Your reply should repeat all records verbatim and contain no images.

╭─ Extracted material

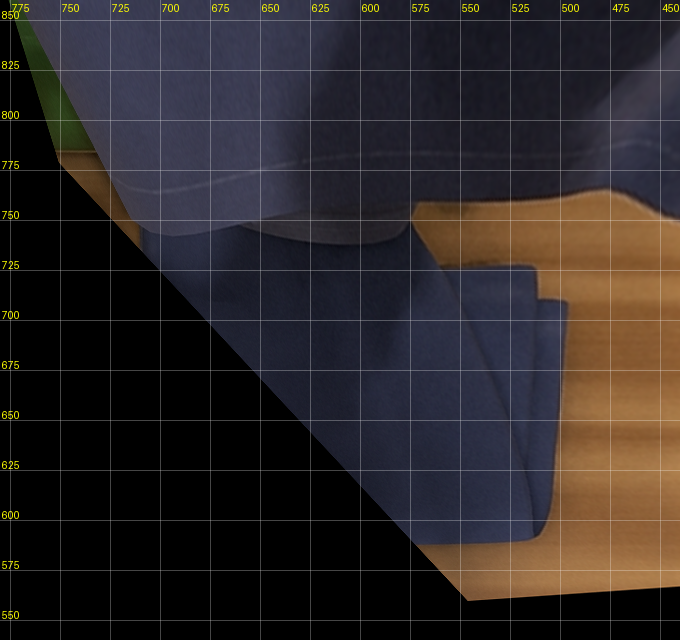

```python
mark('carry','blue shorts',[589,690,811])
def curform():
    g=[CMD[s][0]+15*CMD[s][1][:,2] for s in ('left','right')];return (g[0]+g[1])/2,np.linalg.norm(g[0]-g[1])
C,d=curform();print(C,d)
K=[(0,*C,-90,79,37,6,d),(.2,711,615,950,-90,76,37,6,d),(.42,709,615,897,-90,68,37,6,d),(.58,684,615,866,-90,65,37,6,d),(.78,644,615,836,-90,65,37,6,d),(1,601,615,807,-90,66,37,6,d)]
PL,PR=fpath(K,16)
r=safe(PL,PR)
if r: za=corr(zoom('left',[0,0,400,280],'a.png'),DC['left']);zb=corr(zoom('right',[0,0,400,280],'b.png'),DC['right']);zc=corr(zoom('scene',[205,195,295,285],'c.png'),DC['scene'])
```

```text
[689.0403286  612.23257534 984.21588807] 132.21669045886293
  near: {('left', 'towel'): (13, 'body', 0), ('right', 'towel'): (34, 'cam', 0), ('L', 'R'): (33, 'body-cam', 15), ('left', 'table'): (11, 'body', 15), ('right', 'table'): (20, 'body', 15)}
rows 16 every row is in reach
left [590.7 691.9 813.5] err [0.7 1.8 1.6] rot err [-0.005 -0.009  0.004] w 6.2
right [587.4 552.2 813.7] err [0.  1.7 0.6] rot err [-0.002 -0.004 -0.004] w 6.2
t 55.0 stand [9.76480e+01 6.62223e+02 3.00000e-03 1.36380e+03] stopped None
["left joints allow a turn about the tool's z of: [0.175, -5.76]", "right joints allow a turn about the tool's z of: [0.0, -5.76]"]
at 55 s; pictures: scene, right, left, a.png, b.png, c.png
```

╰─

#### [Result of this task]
```python
mark('carry','blue shorts',[589,690,811])
def curform():
    g=[CMD[s][0]+15*CMD[s][1][:,2] for s in ('left','right')];return (g[0]+g[1])/2,np.linalg.norm(g[0]-g[1])
C,d=curform();print(C,d)
K=[(0,*C,-90,79,37,6,d),(.2,711,615,950,-90,76,37,6,d),(.42,709,615,897,-90,68,37,6,d),(.58,684,615,866,-90,65,37,6,d),(.78,644,615,836,-90,65,37,6,d),(1,601,615,807,-90,66,37,6,d)]
PL,PR=fpath(K,16)
r=safe(PL,PR)
if r: za=corr(zoom('left',[0,0,400,280],'a.png'),DC['left']);zb=corr(zoom('right',[0,0,400,280],'b.png'),DC['right']);zc=corr(zoom('scene',[205,195,295,285],'c.png'),DC['scene'])
```

```text
[689.0403286  612.23257534 984.21588807] 132.21669045886293
  near: {('left', 'towel'): (13, 'body', 0), ('right', 'towel'): (34, 'cam', 0), ('L', 'R'): (33, 'body-cam', 15), ('left', 'table'): (11, 'body', 15), ('right', 'table'): (20, 'body', 15)}
rows 16 every row is in reach
left [590.7 691.9 813.5] err [0.7 1.8 1.6] rot err [-0.005 -0.009  0.004] w 6.2
right [587.4 552.2 813.7] err [0.  1.7 0.6] rot err [-0.002 -0.004 -0.004] w 6.2
t 55.0 stand [9.76480e+01 6.62223e+02 3.00000e-03 1.36380e+03] stopped None
["left joints allow a turn about the tool's z of: [0.175, -5.76]", "right joints allow a turn about the tool's z of: [0.0, -5.76]"]
at 55 s; pictures: scene, right, left, a.png, b.png, c.png
```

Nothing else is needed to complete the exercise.